As the second most widely used artificial lift method in the petroleum industry, electrical submersible pumps (ESPs) maintain or increase flow rates by converting the kinetic energy to hydraulic pressure. As oilfields age, water is invariably produced with crude oil. The increase of water cut generates oil‐water emulsions due to the high-shearing effects inside a rotating ESP. Emulsions can be stabilized by natural surfactants or fine solids existing in the reservoir fluids. The formation of emulsions during oil production creates a high viscous mixture, resulting in costly problems and flow assurance issues, such as increasing pressure drop and reducing production rates. This paper, for the first time, proposes a new rheology model to predict the oil‐water emulsion effective viscosities and establishes a link of fluid rheology and its effect with the stage pressure increment of ESPs.
Based on Brinkman's (1952) correlation, a new rheology model, accounting for ESP rotational speed, stage number, fluid properties, and so on, is developed, which can also predict the phase inversion in oil‐water emulsions. For the new mechanistic model to calculate ESP boosting pressure, a conceptual best-match flow rate (QBM) is introduced. QBM corresponds to the flow rate whose direction at the ESP impeller outlet matches the designed flow direction. Induced by the liquid flow rates changing, various pressure losses can be derived from QBM, including recirculation losses, and losses due to friction, leakage, sudden change of flow directions, and so on. Incorporating the new rheology model into the mechanistic model, the ESP boosting pressure under oil‐water emulsion flow can be calculated.
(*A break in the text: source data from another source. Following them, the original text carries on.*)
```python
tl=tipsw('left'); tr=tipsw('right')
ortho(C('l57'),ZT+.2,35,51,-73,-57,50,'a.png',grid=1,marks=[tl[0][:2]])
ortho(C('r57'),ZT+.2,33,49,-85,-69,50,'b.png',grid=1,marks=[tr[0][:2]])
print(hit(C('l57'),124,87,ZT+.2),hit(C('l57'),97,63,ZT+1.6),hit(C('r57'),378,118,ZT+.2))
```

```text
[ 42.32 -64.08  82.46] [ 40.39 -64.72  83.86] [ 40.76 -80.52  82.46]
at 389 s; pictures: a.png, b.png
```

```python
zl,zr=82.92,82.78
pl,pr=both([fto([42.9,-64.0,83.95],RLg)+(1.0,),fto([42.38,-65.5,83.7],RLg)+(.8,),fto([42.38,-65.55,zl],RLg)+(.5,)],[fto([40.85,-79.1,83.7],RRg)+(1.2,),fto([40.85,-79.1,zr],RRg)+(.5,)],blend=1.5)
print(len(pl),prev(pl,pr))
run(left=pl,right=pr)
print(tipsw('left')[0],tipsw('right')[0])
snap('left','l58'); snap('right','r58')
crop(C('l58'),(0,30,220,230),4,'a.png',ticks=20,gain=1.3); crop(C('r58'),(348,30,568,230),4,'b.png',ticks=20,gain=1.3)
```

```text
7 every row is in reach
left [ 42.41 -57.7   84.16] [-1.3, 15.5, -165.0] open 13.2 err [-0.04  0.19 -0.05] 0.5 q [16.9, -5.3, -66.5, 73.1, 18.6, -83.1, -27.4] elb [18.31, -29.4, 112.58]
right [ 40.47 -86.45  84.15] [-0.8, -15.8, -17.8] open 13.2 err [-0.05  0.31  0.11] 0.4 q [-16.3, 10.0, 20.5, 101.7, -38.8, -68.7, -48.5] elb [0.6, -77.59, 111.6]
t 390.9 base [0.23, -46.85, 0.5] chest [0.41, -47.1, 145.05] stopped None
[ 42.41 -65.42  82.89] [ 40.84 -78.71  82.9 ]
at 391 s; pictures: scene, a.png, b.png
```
To validate the proposed model, the experimental data from two different types of ESPs were compared with the model predictions in terms of ESP boosting pressure. Under both high-viscositysingle-phase fluid flow and oil‐water emulsion flow, the model predicted ESP pressure increment matches the experimental measurements well. From medium to high flow rates with varying oil viscosities and water cuts, the prediction error is less than 15%.